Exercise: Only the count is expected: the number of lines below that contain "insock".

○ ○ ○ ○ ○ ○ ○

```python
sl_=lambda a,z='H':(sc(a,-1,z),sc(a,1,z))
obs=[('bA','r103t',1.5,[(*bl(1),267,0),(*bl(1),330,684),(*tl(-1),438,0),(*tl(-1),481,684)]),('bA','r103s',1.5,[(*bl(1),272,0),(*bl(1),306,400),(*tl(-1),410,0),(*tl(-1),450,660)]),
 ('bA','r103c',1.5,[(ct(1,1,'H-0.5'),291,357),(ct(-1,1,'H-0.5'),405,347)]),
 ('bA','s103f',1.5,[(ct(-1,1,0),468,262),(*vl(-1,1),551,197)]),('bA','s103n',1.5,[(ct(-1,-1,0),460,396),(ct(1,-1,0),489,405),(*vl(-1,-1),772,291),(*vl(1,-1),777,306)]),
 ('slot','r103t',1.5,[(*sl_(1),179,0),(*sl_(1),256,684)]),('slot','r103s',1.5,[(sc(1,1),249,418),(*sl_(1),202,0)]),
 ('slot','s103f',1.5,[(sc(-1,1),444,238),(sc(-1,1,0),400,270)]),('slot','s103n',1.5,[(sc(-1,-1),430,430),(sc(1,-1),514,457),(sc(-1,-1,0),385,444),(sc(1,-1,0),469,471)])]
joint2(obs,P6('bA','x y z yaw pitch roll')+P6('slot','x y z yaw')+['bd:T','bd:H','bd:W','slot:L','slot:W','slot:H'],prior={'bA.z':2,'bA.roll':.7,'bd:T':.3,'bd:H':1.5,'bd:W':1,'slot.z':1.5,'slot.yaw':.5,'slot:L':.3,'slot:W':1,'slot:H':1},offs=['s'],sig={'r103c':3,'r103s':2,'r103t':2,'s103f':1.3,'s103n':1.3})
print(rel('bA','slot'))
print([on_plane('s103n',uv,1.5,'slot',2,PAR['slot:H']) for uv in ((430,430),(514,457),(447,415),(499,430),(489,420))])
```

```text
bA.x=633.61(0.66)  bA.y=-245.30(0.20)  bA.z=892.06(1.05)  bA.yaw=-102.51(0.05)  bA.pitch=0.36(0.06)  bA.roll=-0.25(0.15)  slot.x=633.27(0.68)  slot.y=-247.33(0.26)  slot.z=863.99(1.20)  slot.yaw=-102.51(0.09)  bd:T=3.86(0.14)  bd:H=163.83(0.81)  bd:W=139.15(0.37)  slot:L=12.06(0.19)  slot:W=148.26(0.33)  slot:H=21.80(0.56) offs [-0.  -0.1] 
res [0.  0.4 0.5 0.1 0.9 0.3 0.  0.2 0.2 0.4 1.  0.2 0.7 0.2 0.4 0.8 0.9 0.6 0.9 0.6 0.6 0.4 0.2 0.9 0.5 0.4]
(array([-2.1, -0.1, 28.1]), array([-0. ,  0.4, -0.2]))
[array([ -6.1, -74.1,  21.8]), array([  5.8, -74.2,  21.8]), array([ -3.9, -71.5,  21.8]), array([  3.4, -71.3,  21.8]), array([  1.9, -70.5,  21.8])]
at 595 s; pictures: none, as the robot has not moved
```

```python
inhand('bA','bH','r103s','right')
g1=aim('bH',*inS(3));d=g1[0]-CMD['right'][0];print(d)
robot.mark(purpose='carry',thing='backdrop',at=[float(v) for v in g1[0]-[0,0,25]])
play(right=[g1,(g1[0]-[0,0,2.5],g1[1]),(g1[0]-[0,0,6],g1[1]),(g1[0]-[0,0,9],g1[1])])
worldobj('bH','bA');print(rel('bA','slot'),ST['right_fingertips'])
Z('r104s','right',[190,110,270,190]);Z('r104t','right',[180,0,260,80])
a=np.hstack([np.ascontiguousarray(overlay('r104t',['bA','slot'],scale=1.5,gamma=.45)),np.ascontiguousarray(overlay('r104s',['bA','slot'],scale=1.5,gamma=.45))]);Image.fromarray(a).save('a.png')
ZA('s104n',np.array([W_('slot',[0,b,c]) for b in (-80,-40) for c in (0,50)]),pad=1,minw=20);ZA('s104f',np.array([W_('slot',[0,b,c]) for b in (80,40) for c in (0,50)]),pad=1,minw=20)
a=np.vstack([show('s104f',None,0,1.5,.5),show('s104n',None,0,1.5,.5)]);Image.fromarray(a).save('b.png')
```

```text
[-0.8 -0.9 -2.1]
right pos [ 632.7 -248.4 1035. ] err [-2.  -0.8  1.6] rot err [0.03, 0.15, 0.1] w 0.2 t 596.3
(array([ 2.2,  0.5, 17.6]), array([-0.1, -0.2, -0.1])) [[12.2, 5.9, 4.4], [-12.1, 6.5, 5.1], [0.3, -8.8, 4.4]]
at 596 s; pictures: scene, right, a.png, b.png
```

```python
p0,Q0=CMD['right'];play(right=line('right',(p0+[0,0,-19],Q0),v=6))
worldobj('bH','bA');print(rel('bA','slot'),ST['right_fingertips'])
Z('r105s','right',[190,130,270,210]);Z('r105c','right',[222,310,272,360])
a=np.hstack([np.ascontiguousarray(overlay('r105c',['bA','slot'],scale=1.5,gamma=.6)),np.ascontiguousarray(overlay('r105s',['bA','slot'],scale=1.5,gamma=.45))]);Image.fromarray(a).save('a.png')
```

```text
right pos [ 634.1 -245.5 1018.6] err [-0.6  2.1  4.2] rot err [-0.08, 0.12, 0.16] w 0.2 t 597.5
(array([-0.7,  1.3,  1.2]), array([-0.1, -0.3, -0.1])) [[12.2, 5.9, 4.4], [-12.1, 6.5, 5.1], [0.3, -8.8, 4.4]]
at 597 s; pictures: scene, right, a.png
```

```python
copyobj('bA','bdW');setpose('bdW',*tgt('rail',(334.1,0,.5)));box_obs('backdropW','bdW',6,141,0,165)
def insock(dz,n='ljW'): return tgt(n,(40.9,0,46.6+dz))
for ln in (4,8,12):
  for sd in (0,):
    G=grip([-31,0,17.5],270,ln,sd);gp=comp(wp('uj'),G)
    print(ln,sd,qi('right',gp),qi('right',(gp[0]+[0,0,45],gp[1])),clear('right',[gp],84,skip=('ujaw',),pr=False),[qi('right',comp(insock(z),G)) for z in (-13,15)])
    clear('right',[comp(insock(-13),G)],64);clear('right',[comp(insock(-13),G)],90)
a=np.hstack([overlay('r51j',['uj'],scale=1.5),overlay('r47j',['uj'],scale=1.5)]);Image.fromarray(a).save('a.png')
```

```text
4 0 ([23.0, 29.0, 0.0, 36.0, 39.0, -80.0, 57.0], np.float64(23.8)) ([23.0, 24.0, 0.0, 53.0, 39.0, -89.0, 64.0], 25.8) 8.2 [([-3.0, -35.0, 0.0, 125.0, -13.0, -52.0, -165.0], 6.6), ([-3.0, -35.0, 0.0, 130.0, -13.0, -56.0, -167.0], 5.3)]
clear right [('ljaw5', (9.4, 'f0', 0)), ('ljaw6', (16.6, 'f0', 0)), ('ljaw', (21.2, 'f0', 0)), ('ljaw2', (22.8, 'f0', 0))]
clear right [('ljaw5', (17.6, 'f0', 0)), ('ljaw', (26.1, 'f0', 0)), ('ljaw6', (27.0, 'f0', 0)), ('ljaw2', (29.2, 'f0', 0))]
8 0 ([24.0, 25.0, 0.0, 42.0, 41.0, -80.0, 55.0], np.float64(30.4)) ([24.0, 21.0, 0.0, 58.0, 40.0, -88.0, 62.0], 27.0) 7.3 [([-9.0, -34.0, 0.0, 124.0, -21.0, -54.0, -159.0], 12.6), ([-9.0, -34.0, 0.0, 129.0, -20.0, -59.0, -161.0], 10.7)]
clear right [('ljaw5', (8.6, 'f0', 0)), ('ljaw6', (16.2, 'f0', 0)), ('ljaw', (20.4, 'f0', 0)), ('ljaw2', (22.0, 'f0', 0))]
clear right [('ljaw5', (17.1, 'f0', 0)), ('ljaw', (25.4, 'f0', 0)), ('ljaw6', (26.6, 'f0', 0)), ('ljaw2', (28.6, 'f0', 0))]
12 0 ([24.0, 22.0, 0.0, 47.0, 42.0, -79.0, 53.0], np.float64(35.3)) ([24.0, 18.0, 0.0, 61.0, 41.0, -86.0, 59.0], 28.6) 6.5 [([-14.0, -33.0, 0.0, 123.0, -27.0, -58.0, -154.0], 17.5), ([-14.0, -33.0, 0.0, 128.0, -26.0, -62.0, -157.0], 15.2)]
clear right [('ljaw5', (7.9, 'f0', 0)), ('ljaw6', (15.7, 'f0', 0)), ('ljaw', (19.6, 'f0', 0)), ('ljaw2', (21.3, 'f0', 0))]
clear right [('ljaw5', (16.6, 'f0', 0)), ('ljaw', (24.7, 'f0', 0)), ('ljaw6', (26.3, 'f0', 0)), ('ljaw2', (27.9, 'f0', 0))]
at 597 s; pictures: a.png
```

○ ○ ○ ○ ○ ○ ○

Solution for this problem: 3